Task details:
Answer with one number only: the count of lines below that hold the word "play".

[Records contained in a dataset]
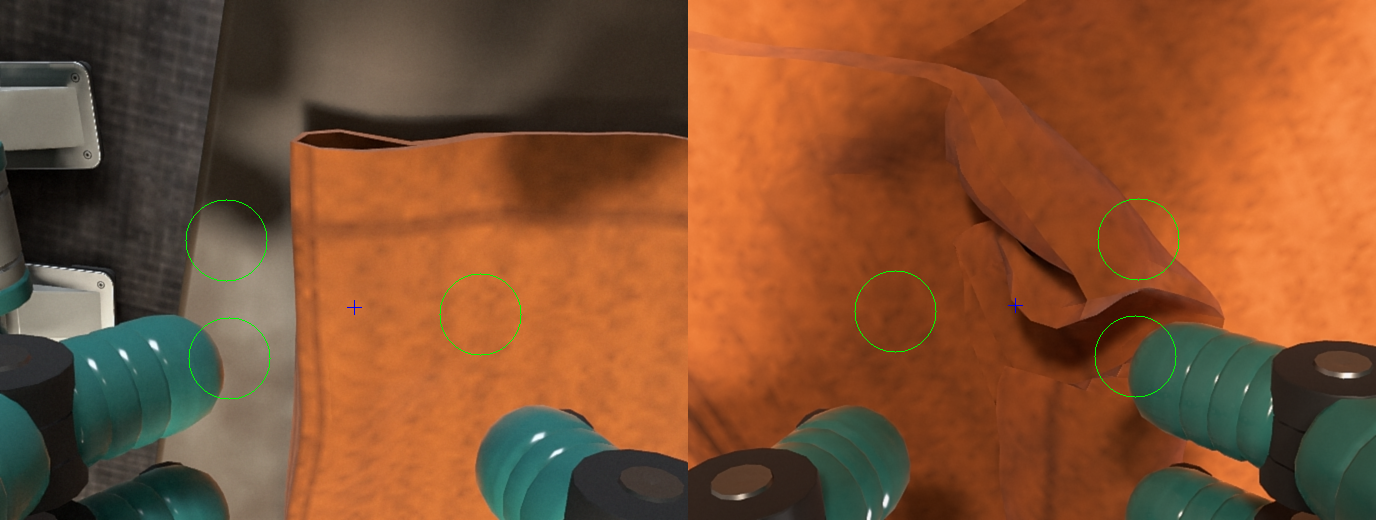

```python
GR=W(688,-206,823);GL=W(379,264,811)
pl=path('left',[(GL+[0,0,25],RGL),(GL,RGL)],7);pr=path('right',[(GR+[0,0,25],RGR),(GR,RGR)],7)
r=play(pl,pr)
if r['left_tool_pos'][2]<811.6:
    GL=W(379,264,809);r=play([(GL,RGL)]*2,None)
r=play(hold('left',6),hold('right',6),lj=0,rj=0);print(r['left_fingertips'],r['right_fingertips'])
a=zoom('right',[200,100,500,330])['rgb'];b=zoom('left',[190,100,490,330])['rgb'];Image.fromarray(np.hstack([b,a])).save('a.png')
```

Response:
3